What does Laos have to hide?

Photo: Christian Haugen/CC BY 2.0

By Sarah Caroline Bell

You cannot speak out, protest about, or write negatively about the government unless you want to spend 16 years in prison, or disappear without a trace. You would be forgiven for thinking I am talking about North Korea. However, I’m talking about Laos.

In the age of social media the government of Laos has stepped up its controls further, causing many to wonder what exactly they have to hide. For if their hands were clean, surely there would be no problem with citizens voicing their opinions freely?

When a government restricts what citizens can say, to the point of enacting legislation that provides the ability to sentence internet users to jail terms, you have to wonder exactly what they have to conceal. The press has no freedom in Laos and the media is tightly controlled by the governing People’s Revolutionary Party.

In the 2016 Reporters Without Borders Index, Laos ranks atrociously, placed at 173 out of 180 countries. In fact, anyone who dares speak about the country (usually while on a trip overseas) asks to do so on the condition of anonymity in order to avoid any personal repercussions when they return home.

ASEAN’s hotbed of crime

With this tarnished reputation it is no surprise to find that Laos sits among the very worst of the world when it comes to transparency perceptions. It ranks abysmally, at 154 out of 178 countries in the most recent index by Transparency International.

Internationally condemned for its role in the trafficking of ivory, the country is reportedly a hotbed for the illegal trade of wildlife products. According to the New York Times, it is the transit point for the illegal trade of exotic and endangered animals. “It is pretty clear that Vietnamese and Chinese crooks are using Laos as their preferred staging and transit ground these days,” says Steven Galster, the executive director of Freeland, a counter-trafficking organization.

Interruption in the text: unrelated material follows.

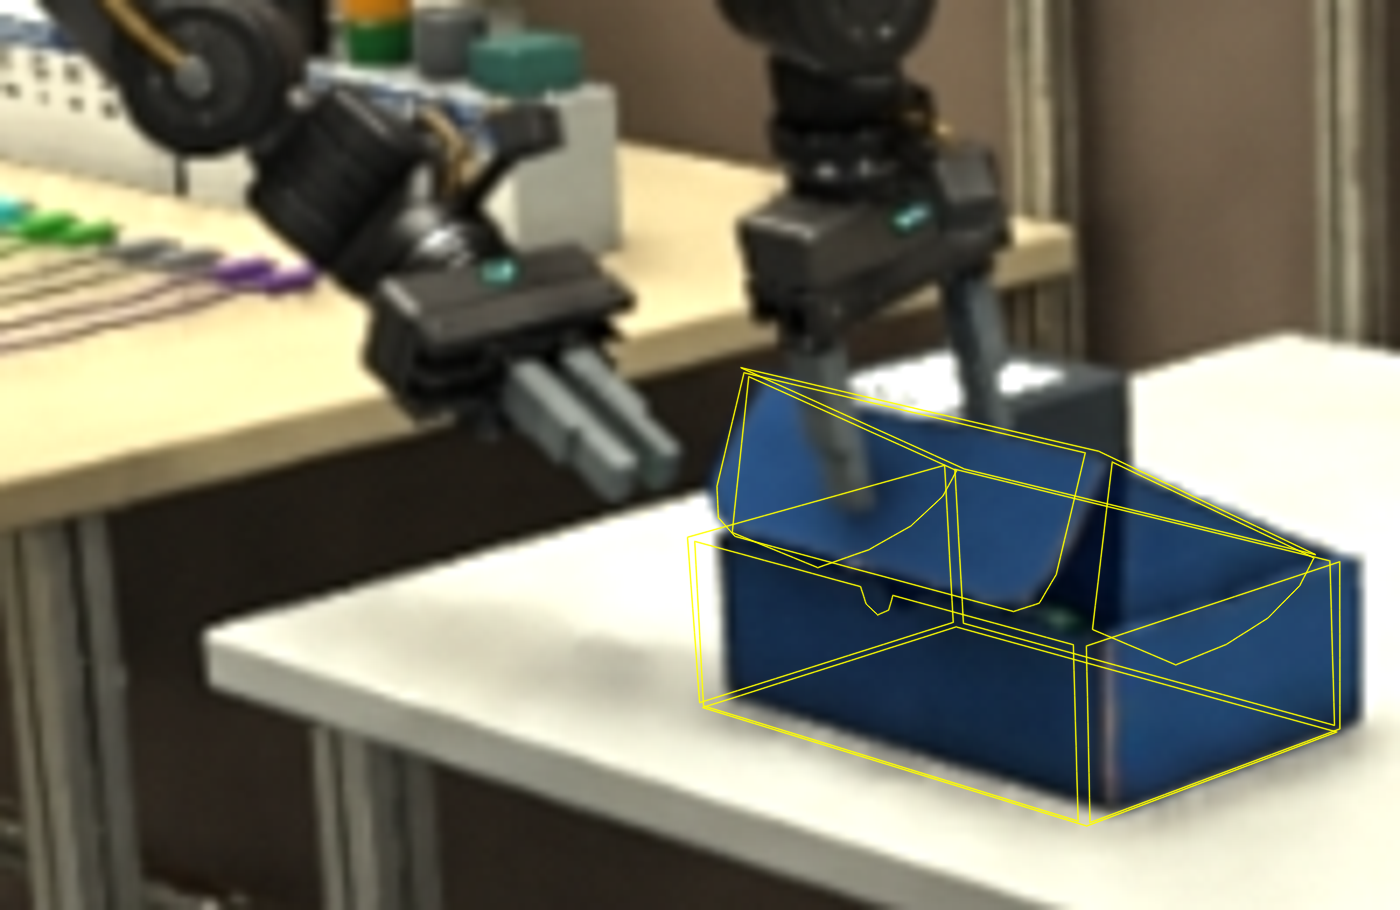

Representative Ed Royce, Republican of California and the chairman of the House Foreign Relations Committee, explains, “Laos hasn’t recorded a single illicit wildlife seizure since officials started keeping records in 1989, making it a smuggler’s paradise. The Laos government cites its lack of resources as an excuse,” adding, “but it’s quite clear that officials are profiting from wildlife trafficking.”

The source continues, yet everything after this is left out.